Conforme a publicação, o pagamento foi realizado em 16 de setembro de 2025 ao Havengate Development Fund, um fundo sediado nos Estados Unidos que cuidava dos recursos destinados à produção do longa. Com essa nova parcela, o total transferido por Vorcaro para o projeto passou de US$ 10,6 milhões para US$ 12,3 milhões, equivalente a cerca de R$ 63,7 milhões em valores atuais.
Esse novo repasse ocorreu apenas oito dias após Flávio Bolsonaro ter enviado uma mensagem a Vorcaro cobrando parcelas atrasadas. Até então, o candidato à Presidência pelo PL afirmava que o último repasse do ex-banqueiro teria ocorrido em maio de 2025, meses antes do início das investigações sobre fraudes envolvendo o Banco Master.

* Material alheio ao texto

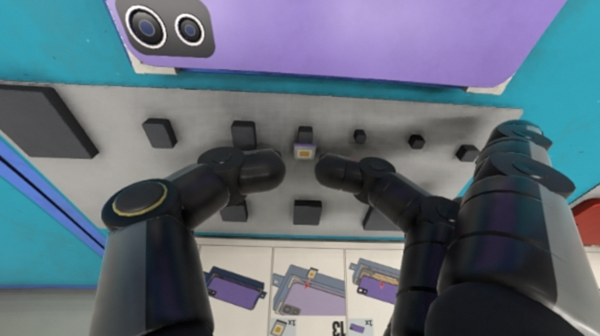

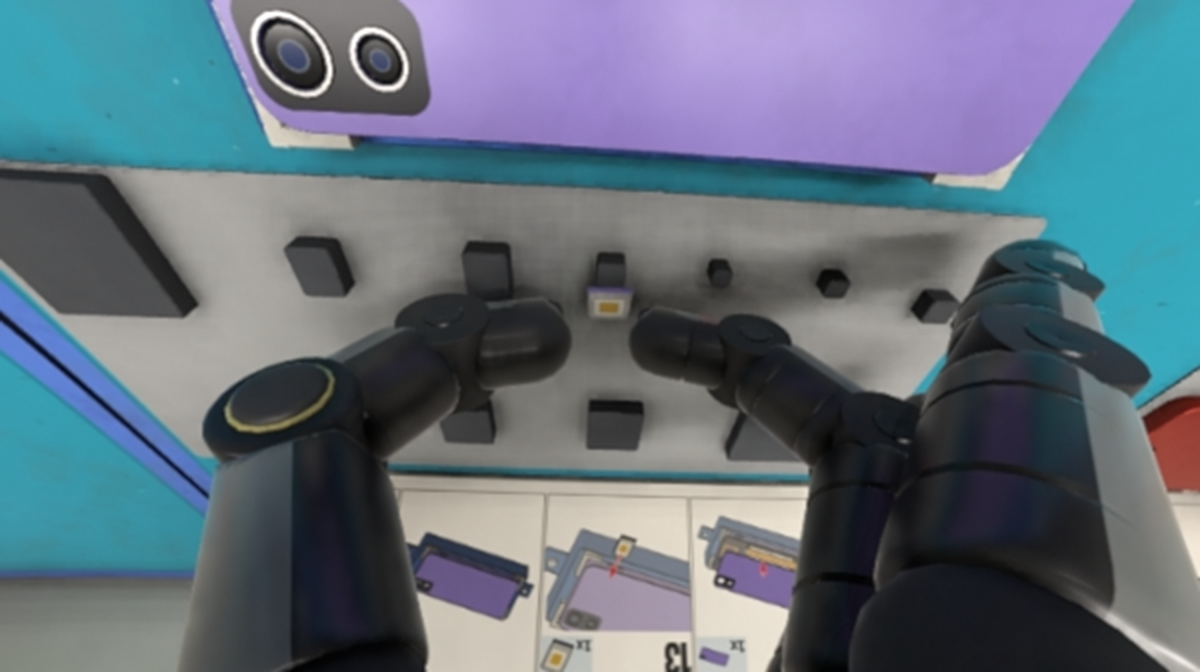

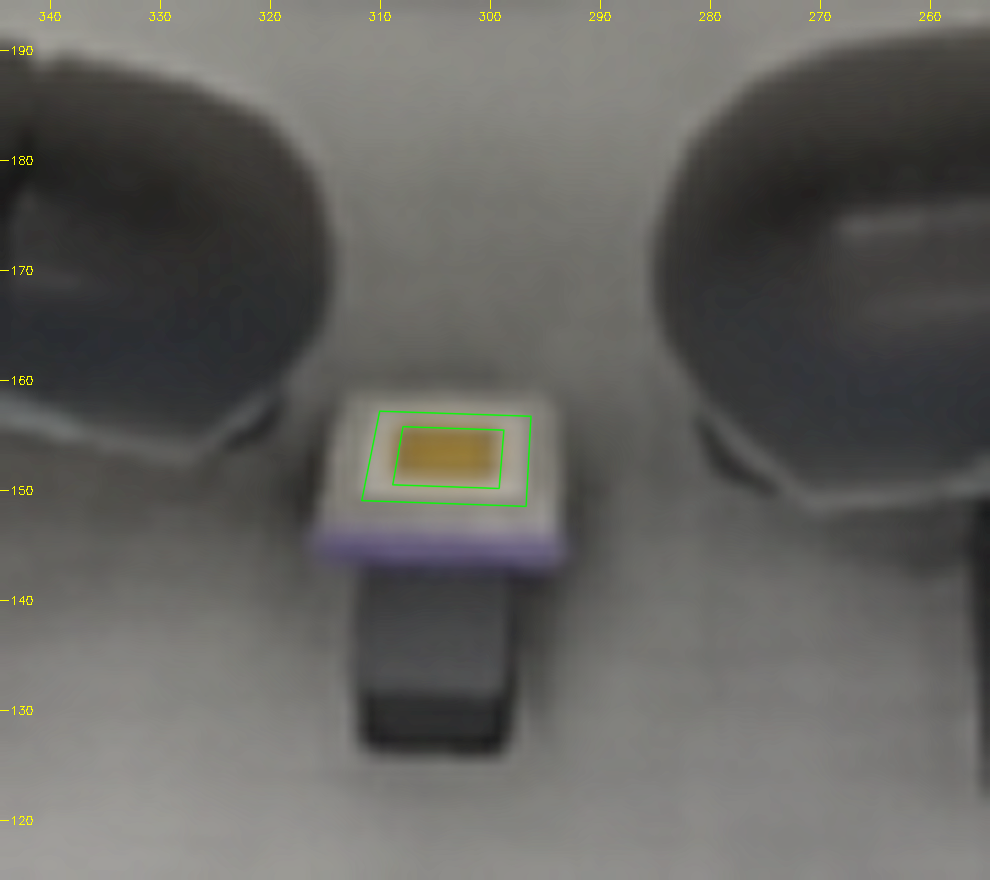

As mensagens também indicam a possibilidade de uma nova parcela. Em 22 de outubro de 2025, o publicitário Thiago Miranda, que colaborou na captação de recursos para o filme, questionou Vorcaro se ele conseguiria “liberar as parcelas do filme”. O ex-banqueiro confirmou o envio de uma nova remessa e pediu que Miranda apresentasse suas desculpas a Flávio pelos atrasos.
Ainda não foi confirmada a efetividade desse segundo pagamento de US$ 1,6 milhão. Caso se confirme, o total desembolsado por Vorcaro para Dark Horse chegaria a aproximadamente US$ 14 milhões, ou R$ 72 milhões.
O acordo entre Vorcaro e Flávio previa um pagamento total de US$ 24 milhões para a produção. A Polícia Federal está investigando se os recursos enviados pelo ex-banqueiro foram realmente utilizados no filme ou se parte do dinheiro teve outro destino.
Uma das vertentes da investigação examina a possibilidade de que os recursos tenham sido usados para custear despesas de Eduardo Bolsonaro nos Estados Unidos, onde ele reside desde fevereiro de 2025. A PF também busca esclarecer se o dinheiro foi direcionado para outras ações de aliados do ex-presidente Jair Bolsonaro durante o governo de Donald Trump.
Os recursos eram enviados por meio do empresário Antônio Freixo Junior, conhecido como “Mineiro”, com destino ao Havengate Development Fund, que é administrado no Texas por Paulo Calixto, advogado especializado em imigração e apontado como amigo de Eduardo Bolsonaro. Posteriormente, os valores eram transferidos à produtora do filme.
Flávio Bolsonaro reiterou nesta terça-feira que não houve irregularidades no financiamento de Dark Horse. Segundo ele, o aporte foi um patrocínio privado para uma produção privada, sem envolvimento de autoridades públicas.
“Não tem absolutamente nada de errado em um patrocínio privado para um filme privado sobre o presidente Bolsonaro. Não houve nenhuma contrapartida por parte de qualquer autoridade pública.”
Vale ressaltar que governos estaduais, como durante a gestão do ex-governador do Rio de Janeiro Cláudio Castro (PL), investiram recursos públicos no banco, contestando a veracidade da alegação de “investimento privado”.
O senador também mencionou que a prestação de contas e uma perícia sobre os recursos já foram realizadas. A assessoria de Flávio, por sua vez, declarou que eventuais questionamentos a respeito dos pagamentos devem ser direcionados à produtora do filme.